Поскольку заразительным бывает не только дурной пример, но и добрый, селяне, подражая хозяйке «Сытых боровичков», начали оглядываться по сторонам и присматриваться, нет ли где еще чего-нибудь такого, что помогло бы им зашибить лишнюю копейку. Копейка могла оказаться не только очень весомой, но еще довольно интересной самим процессом ее зашибания.
Народный умелец Федор Мазуркин учился ремонтировать компьютеры. Фанатик паяльника и давно устаревших транзисторов полгода разбирался в айбиэмовской «четверке» первого поколения. Федора несколько раз било током, пару раз он, уже отчаявшись, пытался выбросить компьютер в окно, но, в конце концов, сломанный заграничный агрегат ожил и заработал. Воодушевленный Федор научил компьютер разговаривать. Самодельная программа оказалась не столь совершенной, и компьютер заговорил с китайским акцентом.
– Сдластвуй, хозяина, – будил Федора по утрам электрический голос. – Однако, мала-мала, вставать и пахать нада.
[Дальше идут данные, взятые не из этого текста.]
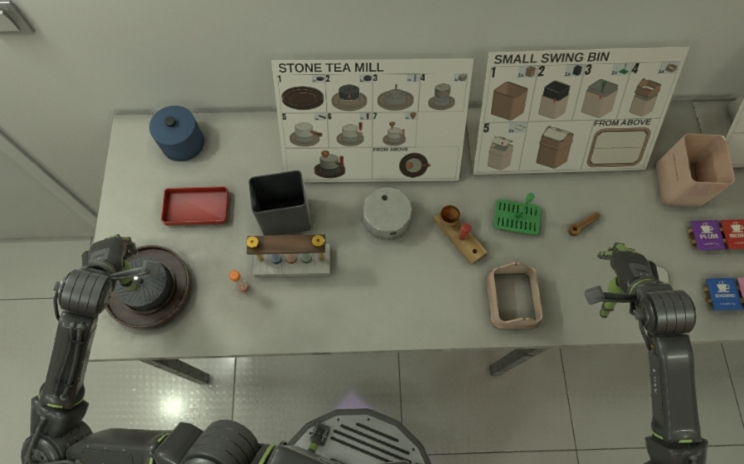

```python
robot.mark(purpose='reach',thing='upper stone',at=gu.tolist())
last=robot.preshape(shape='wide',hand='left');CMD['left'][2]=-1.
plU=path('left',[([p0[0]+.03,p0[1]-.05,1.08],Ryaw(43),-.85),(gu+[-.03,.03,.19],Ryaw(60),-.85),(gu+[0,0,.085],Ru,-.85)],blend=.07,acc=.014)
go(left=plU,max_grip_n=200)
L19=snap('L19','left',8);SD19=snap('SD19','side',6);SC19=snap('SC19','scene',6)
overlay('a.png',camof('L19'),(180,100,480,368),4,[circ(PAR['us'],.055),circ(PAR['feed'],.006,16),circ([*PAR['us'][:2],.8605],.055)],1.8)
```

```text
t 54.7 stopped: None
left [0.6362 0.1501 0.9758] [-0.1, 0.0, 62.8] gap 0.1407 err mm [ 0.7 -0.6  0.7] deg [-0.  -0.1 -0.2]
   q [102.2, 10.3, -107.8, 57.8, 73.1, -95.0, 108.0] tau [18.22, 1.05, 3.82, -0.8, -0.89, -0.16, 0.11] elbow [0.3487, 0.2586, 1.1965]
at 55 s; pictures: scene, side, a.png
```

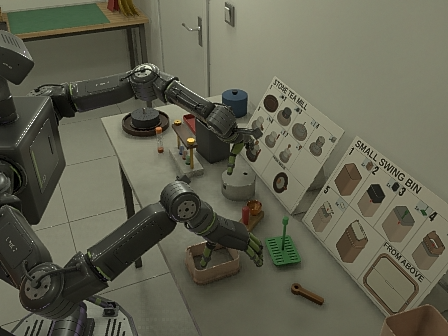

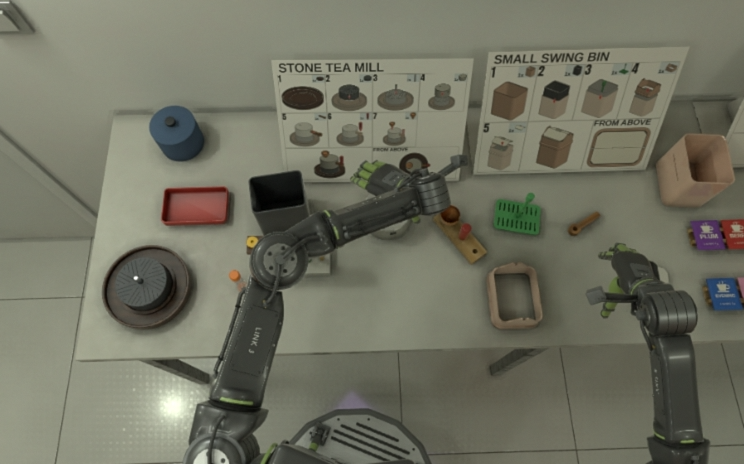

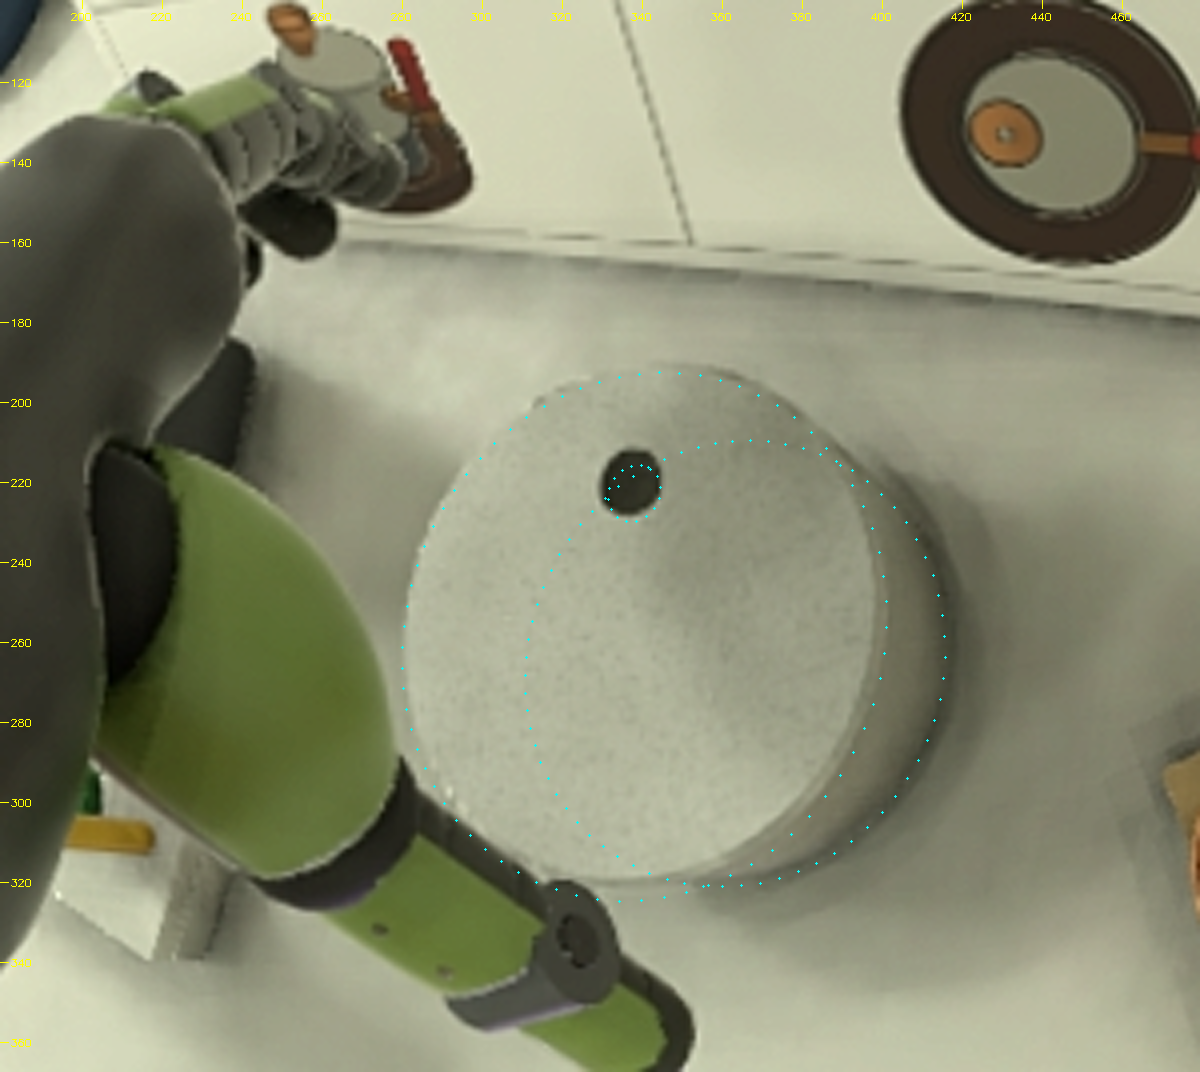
Дело нашлось всем. Старушки вязали веники и метлы для санатория, кое-кто из селян экспериментировал с сепараторами, получая первое масло и сыр, а другие осваивали столярное дело, постепенно повышая свое мастерство от начального уровня, когда мастер был рад простейшей не кособокой табуретке, до довольно высокого, когда даже длинный шкаф не казался ему верхом мастерства. Третьи искали что-то более индивидуальное, они изредка консультировались лишь с Василисой Петровной, загадочно улыбались и молчали,
Иван Ухин выложил в холле-пристройке главного корпуса огромный, но, даже не смотря на его величину, достаточно красивый камин. Заведующий котельной работал азартно и заразил своим вдохновением весь санаторий. Толпившиеся возле него «боровички», считали за честь подать бывшему спиртозаводчику кирпич или подержать отвес. Иногда мастер высокомерно покрикивал на собравшихся, но только не в присутствии Василисы Петровны. Дед Ивана был самым настоящим печником и в далеком детстве мальчик видел несколько раз собственными глазами таинство создания русской печи. Именно этот факт придавал Ивану уверенности в собственных силах и благополучном завершении работы.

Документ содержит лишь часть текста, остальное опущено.